Living as a Baby Boomer I heard one message from my culture that was loud and clear: “More is better.” This was the message post-Depression, post-WWII, post 1950’s recession, a period of over 20 years of belt-tightening and making-do. Having more meant moving up the ladder from lower- to upper-middle-class. It meant laundering at home, buying your own music to play on your own record machine, and a second pair of dress shoes.
The “more is better” mantra came home to me as early as age four, when a kid in my kindergarten had the temerity to purchase ten nonpareil candies for a dime during recess! Unheard of in 1956! Later, at age twelve I witnessed a boy in the bowling league who came into the lanes dressed in his own custom bowling shirt (replete with his name emblazoned on the back), fancy shoes, and blue-swirl ball, and leather bag. He swaggered like a mini-Trump, as if to say, “I’ve made it. Have you?”

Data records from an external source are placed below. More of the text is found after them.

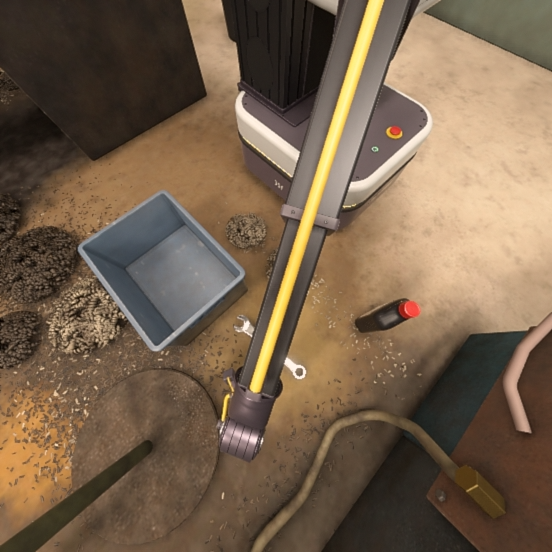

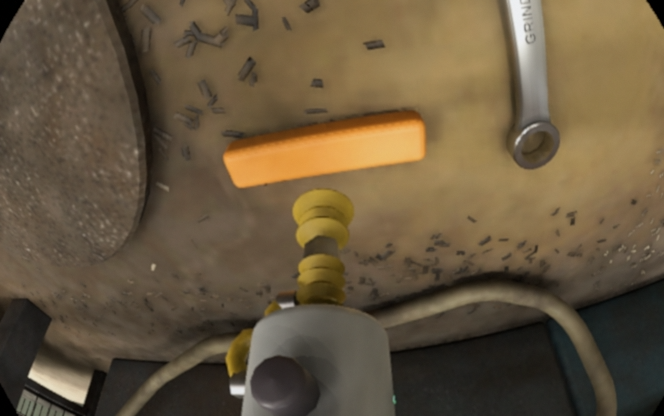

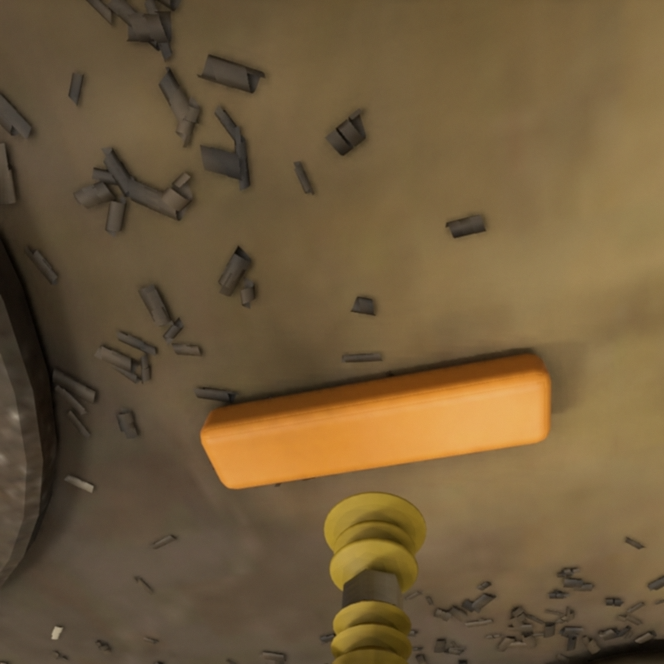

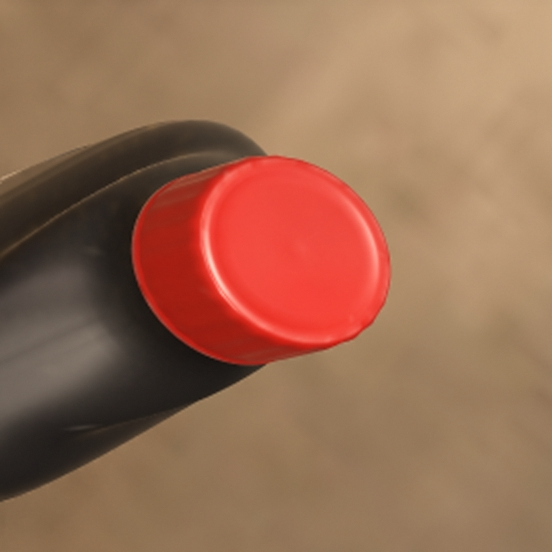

At home we were content with our black and white TV and rabbit ears antenna. We eventually replaced it with a marvelous B&W portable on a rolling stand (more!), so that the nightly news could assault our sensibilities with images of the Vietnam war all through supper. Eventually we got a color set (more!); Mom got a dishwasher (more, more!); and we finally installed a big air conditioner in the living room wall that cooled the entire house (more, more, more!).

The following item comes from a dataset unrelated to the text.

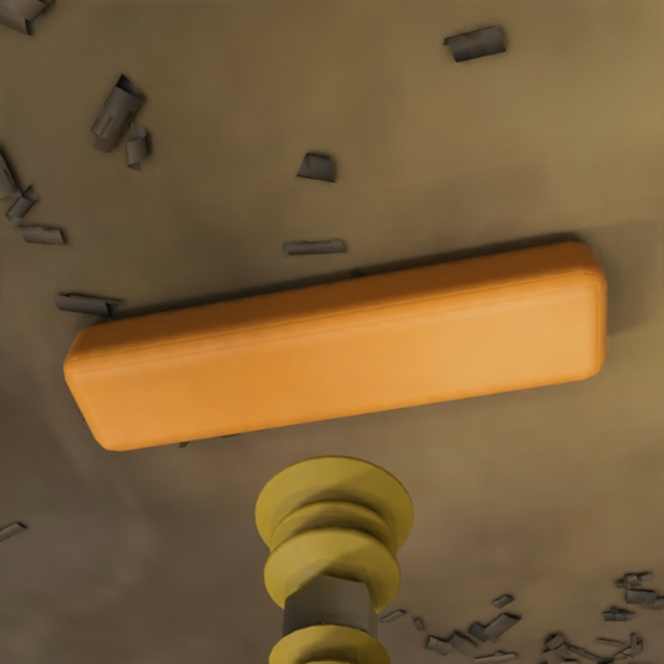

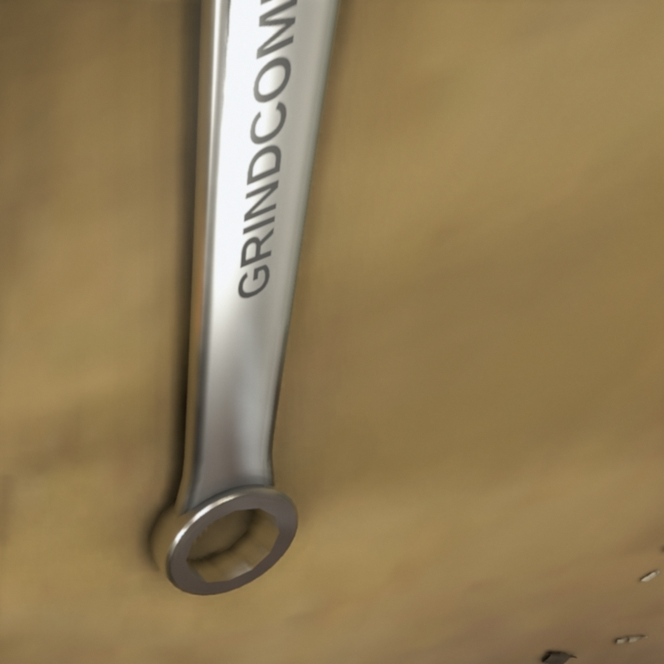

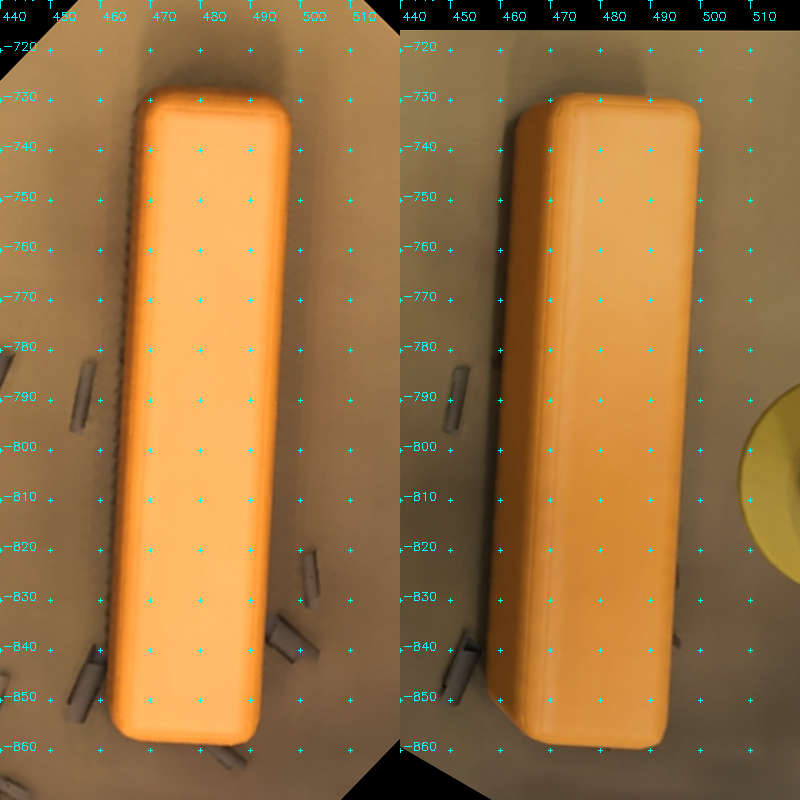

But we were still pretty frugal. Dad shopped for discounts, cut coupons, and bought only used cars. We had to twist his arm to spend the extra to buy the much tastier brand name cranberry sauce for our chicken. Mom kept shutting off the A/C to save electricity. None of us got rid of stuff until it broke down, which seemed to take forever back then; most everything was built to last twenty or more years.
Today many of us, especially the young, assume most appliances will be obsolete within a matter of months. There seems always to be a new iteration coming along for everything. “More is better” has been replaced by “it’s never too much”. And so we spend lots of cash on stuff we really don’t need right now, on edibles that really don’t nourish the body, and on technology that creates a need as soon as we plug it in.
I’ve been working on a new perspective. Rather than “more is better”, or “it’s never too much”, I am pushing: “I am enough; I have enough; there is enough.” Try saying that next time you hear about a 5G phone, or an 80 inch 3-D, LED, curved screen, ultra HDTV with built in fridge and maid service!
Or try saying it when you’re feeling lonely, empty, anxious, stressed, fearful, depressed, or needy.
I know in my heart that I am ecstatically happy when I believe I am enough. I am wealthy beyond measure when I believe I have enough. I am propelled to act for the sake of others when I believe there is enough. More is not always better. There is such a thing as “too much.” Enough really is…enough! As Charlotte Vale said at the very end of “Now Voyager”: “Don’t let’s not ask for the MOON, when we have the STARS”.
Read more at my Life & Soul-Shifting FB page: https://www.facebook.com/HeartCenterCoaching/
Another useful question is “how much is enough?”
There seems to be something of a trend with people wondering how much is enough, how much do I need, how can I live more consciously, how much do I have to do, and so on. I’m watching several people intentionally reduce their consumption of “stuff” on social media; many are more aware of their financial debt-load and working to reduce it rather than increase it.
One of the things I’ve noticed is that there are more coaches working with female small business owners who are asking exactly these kinds of questions; there seems to be more about this online and in social media as these coaches are marketing their services and programs.
At least, that’s what I think it is — I’m seeing more of it because there’s more of it “out there”, rather than that it’s always been there and I’m just becoming aware of it.
Hope all is well in your corner of the world.
Michael – excellent article! Loved it! And the message is so spot on! I hope you are dong well – would love to chat sometime ?
Best,
Kelly Hamm
Well said! I stand at the longer end of life, looking at all the young people obsessed with consuming, and knowing that what I will take with me is the love and friendships I garnered over a lifetime. The interactions we once had are dwindling, as human connection is replaced with “social” media interactions. While there may be a place for it, it’s a distraction from what is real.